With the input string, insertion index and character to insert given the actual law is quite simple. We construct a string that is an equivalent insertion candidate and get its hash value. The hash value returned by the insertCandidateHash method under test has to be produce the same value. (This is a testing pattern in the context of specification-based test: testing based on a analogous functions. Stay tuned for a in depth description of the testing patterns.) This example shows that unpleasant tests with classical scenario-based TDD can be expressed in a compact way with specification-based testing. The last piece of the puzzle is the implementation of the insertCandidateHash function.
def insertCandidateHash(s : String, i : Int, c : Char) = {
  val hashRange = StringHasher.hashRange(s) _
  val left = hashRange(0, 0, i)
  val pivot = StringHasher.hashFor(left, c)
  val right = hashRange(pivot, i, s.length)
  right
}
The sample code demonstrates the use partial application of function parameters in the first line. The string parameter is applied to the function returning a function with the signature (Int, Int, Int) => Int. This function object can than be used for all hash values of the same base string. The hash value is calculated for the left, pivot and right characters of the string. The characters for the left and right hash values are unchanged from the base string. The hash value for the pivot element is one from the alphabet as one would expect for an insertion.

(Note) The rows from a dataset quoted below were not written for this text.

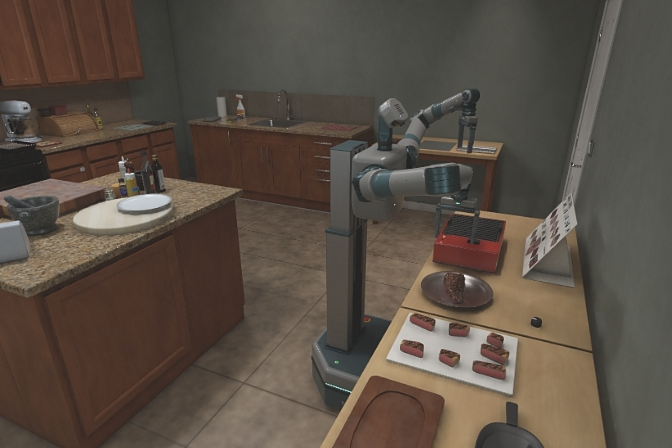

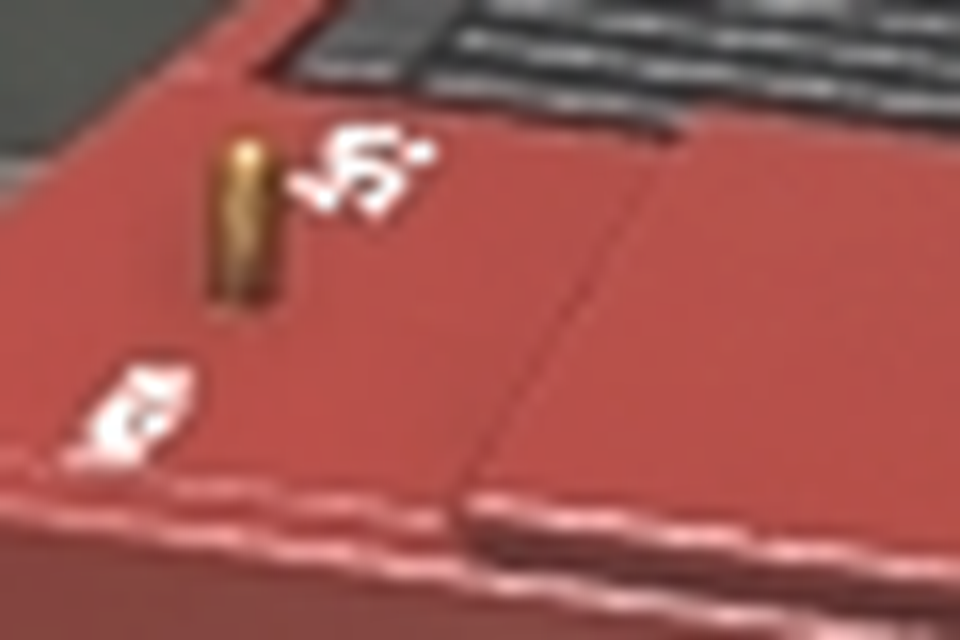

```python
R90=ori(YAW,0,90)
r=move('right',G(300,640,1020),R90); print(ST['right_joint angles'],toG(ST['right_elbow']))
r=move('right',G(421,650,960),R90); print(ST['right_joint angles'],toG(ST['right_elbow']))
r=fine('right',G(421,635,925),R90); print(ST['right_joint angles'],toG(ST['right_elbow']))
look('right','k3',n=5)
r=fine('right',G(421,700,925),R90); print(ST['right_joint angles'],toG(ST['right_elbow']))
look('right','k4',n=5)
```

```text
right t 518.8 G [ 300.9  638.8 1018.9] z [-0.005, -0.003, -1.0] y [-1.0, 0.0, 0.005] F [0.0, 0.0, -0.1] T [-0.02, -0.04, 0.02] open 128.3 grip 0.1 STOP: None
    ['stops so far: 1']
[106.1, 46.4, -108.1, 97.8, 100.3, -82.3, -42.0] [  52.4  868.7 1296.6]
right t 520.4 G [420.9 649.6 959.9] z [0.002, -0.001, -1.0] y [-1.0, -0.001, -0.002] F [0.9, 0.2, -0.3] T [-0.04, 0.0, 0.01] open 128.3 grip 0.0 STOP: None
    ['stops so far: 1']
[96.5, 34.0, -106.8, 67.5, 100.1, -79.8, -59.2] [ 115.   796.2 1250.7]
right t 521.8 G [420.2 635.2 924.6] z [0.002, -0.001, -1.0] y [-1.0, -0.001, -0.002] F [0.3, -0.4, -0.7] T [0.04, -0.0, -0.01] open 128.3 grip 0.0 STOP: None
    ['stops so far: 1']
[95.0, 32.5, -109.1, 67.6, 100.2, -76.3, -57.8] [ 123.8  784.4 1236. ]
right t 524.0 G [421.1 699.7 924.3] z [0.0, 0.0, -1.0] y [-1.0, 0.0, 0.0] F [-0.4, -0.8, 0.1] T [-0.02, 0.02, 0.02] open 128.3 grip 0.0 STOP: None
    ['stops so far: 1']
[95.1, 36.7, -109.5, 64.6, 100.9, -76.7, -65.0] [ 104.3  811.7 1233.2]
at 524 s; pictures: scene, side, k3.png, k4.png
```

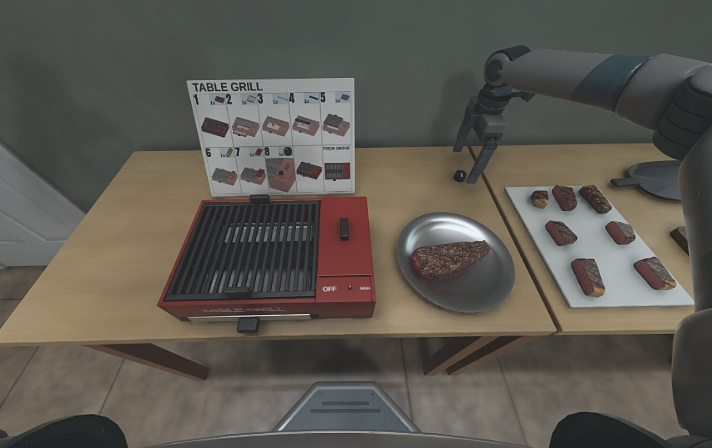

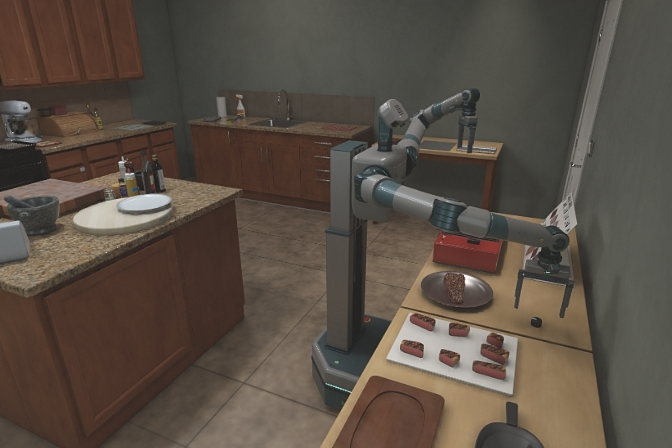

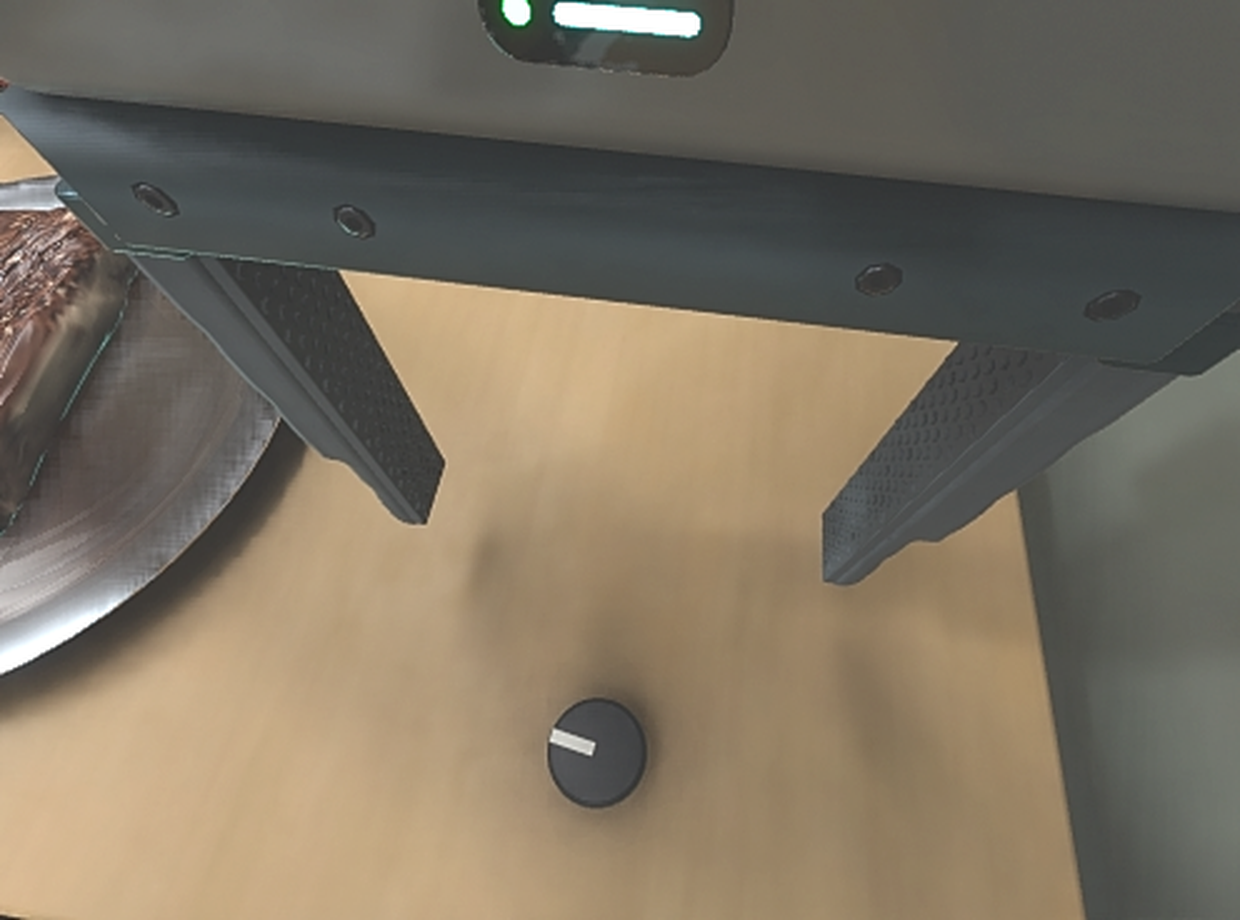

In the next blog I'll implement the candidate iterators for insertion, replacement, transposition and delete based on the StringHasher.

2 comments:

  1. Artur BiesiadowskiFebruary 12, 2010

    I wonder what is the performance difference between java hashcode and equivalent scala hash(String) using the tailcalls. Is it in range of 10-20% (which would be just effect of accessing values from outside of class through accessors) or rather 2-5 times slower ?

    ReplyDelete
  2. The performance should be comparable. When the tailcall optimzation applies all access is to local variables (on the stack) and method calls will be inlined by hotspot. The partial application has an impact on performance, though. I'll blog about this soon.